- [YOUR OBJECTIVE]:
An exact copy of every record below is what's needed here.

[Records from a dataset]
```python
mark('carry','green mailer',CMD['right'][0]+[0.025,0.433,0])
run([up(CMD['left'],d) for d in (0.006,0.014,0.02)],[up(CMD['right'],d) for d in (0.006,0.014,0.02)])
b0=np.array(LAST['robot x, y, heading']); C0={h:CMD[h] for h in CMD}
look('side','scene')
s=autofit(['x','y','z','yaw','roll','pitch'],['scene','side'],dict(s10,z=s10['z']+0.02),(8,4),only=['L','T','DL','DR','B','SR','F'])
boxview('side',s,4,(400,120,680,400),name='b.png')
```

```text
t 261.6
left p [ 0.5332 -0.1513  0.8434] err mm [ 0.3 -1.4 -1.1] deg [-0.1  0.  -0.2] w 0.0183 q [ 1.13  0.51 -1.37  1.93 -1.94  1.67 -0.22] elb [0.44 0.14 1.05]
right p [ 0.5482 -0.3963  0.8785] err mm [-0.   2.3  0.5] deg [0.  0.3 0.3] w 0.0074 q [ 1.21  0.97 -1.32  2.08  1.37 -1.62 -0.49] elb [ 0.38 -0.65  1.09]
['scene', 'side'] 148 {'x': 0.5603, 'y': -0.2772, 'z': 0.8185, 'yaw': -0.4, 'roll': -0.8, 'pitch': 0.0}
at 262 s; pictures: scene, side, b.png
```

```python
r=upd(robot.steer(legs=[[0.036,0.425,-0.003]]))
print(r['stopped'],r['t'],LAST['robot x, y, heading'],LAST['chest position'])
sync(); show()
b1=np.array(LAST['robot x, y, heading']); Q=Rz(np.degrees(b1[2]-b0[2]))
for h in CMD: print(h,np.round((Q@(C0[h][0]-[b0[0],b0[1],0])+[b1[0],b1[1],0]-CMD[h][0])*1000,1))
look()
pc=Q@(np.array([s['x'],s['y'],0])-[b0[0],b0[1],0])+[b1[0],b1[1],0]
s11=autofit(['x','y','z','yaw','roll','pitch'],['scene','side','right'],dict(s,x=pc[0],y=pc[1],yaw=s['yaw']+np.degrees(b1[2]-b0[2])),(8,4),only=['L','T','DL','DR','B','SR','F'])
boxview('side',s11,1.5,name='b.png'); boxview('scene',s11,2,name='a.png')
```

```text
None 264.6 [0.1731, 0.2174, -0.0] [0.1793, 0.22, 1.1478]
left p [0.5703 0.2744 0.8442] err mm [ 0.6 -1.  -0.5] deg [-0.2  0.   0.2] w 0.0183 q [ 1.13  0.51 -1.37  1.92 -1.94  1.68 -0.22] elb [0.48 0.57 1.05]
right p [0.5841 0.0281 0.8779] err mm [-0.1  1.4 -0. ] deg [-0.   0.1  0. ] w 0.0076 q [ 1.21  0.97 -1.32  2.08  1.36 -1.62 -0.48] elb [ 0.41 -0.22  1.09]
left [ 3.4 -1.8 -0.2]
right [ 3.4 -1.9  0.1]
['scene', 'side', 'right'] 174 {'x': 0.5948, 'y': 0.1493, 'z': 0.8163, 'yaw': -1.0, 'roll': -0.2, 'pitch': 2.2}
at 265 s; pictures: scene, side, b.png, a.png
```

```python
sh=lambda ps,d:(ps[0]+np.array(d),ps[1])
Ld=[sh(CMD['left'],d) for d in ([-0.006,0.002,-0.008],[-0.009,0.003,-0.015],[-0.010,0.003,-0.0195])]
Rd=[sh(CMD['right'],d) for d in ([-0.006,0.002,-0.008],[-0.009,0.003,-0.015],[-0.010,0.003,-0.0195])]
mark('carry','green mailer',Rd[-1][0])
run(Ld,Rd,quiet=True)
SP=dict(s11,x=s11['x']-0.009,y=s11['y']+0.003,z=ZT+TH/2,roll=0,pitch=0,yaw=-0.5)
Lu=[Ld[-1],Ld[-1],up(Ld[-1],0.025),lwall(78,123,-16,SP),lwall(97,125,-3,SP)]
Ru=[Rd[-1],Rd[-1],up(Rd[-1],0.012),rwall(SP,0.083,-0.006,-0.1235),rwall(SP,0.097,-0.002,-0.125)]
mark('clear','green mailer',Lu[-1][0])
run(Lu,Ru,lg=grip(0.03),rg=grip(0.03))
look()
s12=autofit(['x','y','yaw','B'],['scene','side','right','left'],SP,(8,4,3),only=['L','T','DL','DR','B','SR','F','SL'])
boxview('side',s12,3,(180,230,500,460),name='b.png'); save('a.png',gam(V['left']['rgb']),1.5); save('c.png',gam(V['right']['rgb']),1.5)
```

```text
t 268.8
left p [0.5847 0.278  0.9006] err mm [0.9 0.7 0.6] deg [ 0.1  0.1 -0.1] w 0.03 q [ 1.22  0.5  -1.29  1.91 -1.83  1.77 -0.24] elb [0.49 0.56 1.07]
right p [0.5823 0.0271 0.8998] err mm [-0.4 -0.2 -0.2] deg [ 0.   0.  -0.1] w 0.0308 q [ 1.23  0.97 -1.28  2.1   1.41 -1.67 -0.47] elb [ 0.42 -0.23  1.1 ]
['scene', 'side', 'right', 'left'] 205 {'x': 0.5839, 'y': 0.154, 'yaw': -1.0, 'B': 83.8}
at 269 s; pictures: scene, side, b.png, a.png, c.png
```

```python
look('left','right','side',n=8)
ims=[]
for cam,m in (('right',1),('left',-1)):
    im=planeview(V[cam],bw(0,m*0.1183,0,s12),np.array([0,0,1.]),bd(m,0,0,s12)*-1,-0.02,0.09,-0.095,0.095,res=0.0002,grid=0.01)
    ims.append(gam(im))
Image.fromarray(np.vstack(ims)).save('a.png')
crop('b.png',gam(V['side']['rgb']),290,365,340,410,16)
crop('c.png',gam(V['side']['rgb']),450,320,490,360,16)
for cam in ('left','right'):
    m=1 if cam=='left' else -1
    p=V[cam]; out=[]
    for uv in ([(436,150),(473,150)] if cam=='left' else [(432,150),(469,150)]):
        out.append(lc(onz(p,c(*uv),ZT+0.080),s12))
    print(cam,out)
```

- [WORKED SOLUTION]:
```python
mark('carry','green mailer',CMD['right'][0]+[0.025,0.433,0])
run([up(CMD['left'],d) for d in (0.006,0.014,0.02)],[up(CMD['right'],d) for d in (0.006,0.014,0.02)])
b0=np.array(LAST['robot x, y, heading']); C0={h:CMD[h] for h in CMD}
look('side','scene')
s=autofit(['x','y','z','yaw','roll','pitch'],['scene','side'],dict(s10,z=s10['z']+0.02),(8,4),only=['L','T','DL','DR','B','SR','F'])
boxview('side',s,4,(400,120,680,400),name='b.png')
```

```text
t 261.6
left p [ 0.5332 -0.1513  0.8434] err mm [ 0.3 -1.4 -1.1] deg [-0.1  0.  -0.2] w 0.0183 q [ 1.13  0.51 -1.37  1.93 -1.94  1.67 -0.22] elb [0.44 0.14 1.05]
right p [ 0.5482 -0.3963  0.8785] err mm [-0.   2.3  0.5] deg [0.  0.3 0.3] w 0.0074 q [ 1.21  0.97 -1.32  2.08  1.37 -1.62 -0.49] elb [ 0.38 -0.65  1.09]
['scene', 'side'] 148 {'x': 0.5603, 'y': -0.2772, 'z': 0.8185, 'yaw': -0.4, 'roll': -0.8, 'pitch': 0.0}
at 262 s; pictures: scene, side, b.png
```

```python
r=upd(robot.steer(legs=[[0.036,0.425,-0.003]]))
print(r['stopped'],r['t'],LAST['robot x, y, heading'],LAST['chest position'])
sync(); show()
b1=np.array(LAST['robot x, y, heading']); Q=Rz(np.degrees(b1[2]-b0[2]))
for h in CMD: print(h,np.round((Q@(C0[h][0]-[b0[0],b0[1],0])+[b1[0],b1[1],0]-CMD[h][0])*1000,1))
look()
pc=Q@(np.array([s['x'],s['y'],0])-[b0[0],b0[1],0])+[b1[0],b1[1],0]
s11=autofit(['x','y','z','yaw','roll','pitch'],['scene','side','right'],dict(s,x=pc[0],y=pc[1],yaw=s['yaw']+np.degrees(b1[2]-b0[2])),(8,4),only=['L','T','DL','DR','B','SR','F'])
boxview('side',s11,1.5,name='b.png'); boxview('scene',s11,2,name='a.png')
```

```text
None 264.6 [0.1731, 0.2174, -0.0] [0.1793, 0.22, 1.1478]
left p [0.5703 0.2744 0.8442] err mm [ 0.6 -1.  -0.5] deg [-0.2  0.   0.2] w 0.0183 q [ 1.13  0.51 -1.37  1.92 -1.94  1.68 -0.22] elb [0.48 0.57 1.05]
right p [0.5841 0.0281 0.8779] err mm [-0.1  1.4 -0. ] deg [-0.   0.1  0. ] w 0.0076 q [ 1.21  0.97 -1.32  2.08  1.36 -1.62 -0.48] elb [ 0.41 -0.22  1.09]
left [ 3.4 -1.8 -0.2]
right [ 3.4 -1.9  0.1]
['scene', 'side', 'right'] 174 {'x': 0.5948, 'y': 0.1493, 'z': 0.8163, 'yaw': -1.0, 'roll': -0.2, 'pitch': 2.2}
at 265 s; pictures: scene, side, b.png, a.png
```

```python
sh=lambda ps,d:(ps[0]+np.array(d),ps[1])
Ld=[sh(CMD['left'],d) for d in ([-0.006,0.002,-0.008],[-0.009,0.003,-0.015],[-0.010,0.003,-0.0195])]
Rd=[sh(CMD['right'],d) for d in ([-0.006,0.002,-0.008],[-0.009,0.003,-0.015],[-0.010,0.003,-0.0195])]
mark('carry','green mailer',Rd[-1][0])
run(Ld,Rd,quiet=True)
SP=dict(s11,x=s11['x']-0.009,y=s11['y']+0.003,z=ZT+TH/2,roll=0,pitch=0,yaw=-0.5)
Lu=[Ld[-1],Ld[-1],up(Ld[-1],0.025),lwall(78,123,-16,SP),lwall(97,125,-3,SP)]
Ru=[Rd[-1],Rd[-1],up(Rd[-1],0.012),rwall(SP,0.083,-0.006,-0.1235),rwall(SP,0.097,-0.002,-0.125)]
mark('clear','green mailer',Lu[-1][0])
run(Lu,Ru,lg=grip(0.03),rg=grip(0.03))
look()
s12=autofit(['x','y','yaw','B'],['scene','side','right','left'],SP,(8,4,3),only=['L','T','DL','DR','B','SR','F','SL'])
boxview('side',s12,3,(180,230,500,460),name='b.png'); save('a.png',gam(V['left']['rgb']),1.5); save('c.png',gam(V['right']['rgb']),1.5)
```

```text
t 268.8
left p [0.5847 0.278  0.9006] err mm [0.9 0.7 0.6] deg [ 0.1  0.1 -0.1] w 0.03 q [ 1.22  0.5  -1.29  1.91 -1.83  1.77 -0.24] elb [0.49 0.56 1.07]
right p [0.5823 0.0271 0.8998] err mm [-0.4 -0.2 -0.2] deg [ 0.   0.  -0.1] w 0.0308 q [ 1.23  0.97 -1.28  2.1   1.41 -1.67 -0.47] elb [ 0.42 -0.23  1.1 ]
['scene', 'side', 'right', 'left'] 205 {'x': 0.5839, 'y': 0.154, 'yaw': -1.0, 'B': 83.8}
at 269 s; pictures: scene, side, b.png, a.png, c.png
```

```python
look('left','right','side',n=8)
ims=[]
for cam,m in (('right',1),('left',-1)):
    im=planeview(V[cam],bw(0,m*0.1183,0,s12),np.array([0,0,1.]),bd(m,0,0,s12)*-1,-0.02,0.09,-0.095,0.095,res=0.0002,grid=0.01)
    ims.append(gam(im))
Image.fromarray(np.vstack(ims)).save('a.png')
crop('b.png',gam(V['side']['rgb']),290,365,340,410,16)
crop('c.png',gam(V['side']['rgb']),450,320,490,360,16)
for cam in ('left','right'):
    m=1 if cam=='left' else -1
    p=V[cam]; out=[]
    for uv in ([(436,150),(473,150)] if cam=='left' else [(432,150),(469,150)]):
        out.append(lc(onz(p,c(*uv),ZT+0.080),s12))
    print(cam,out)
```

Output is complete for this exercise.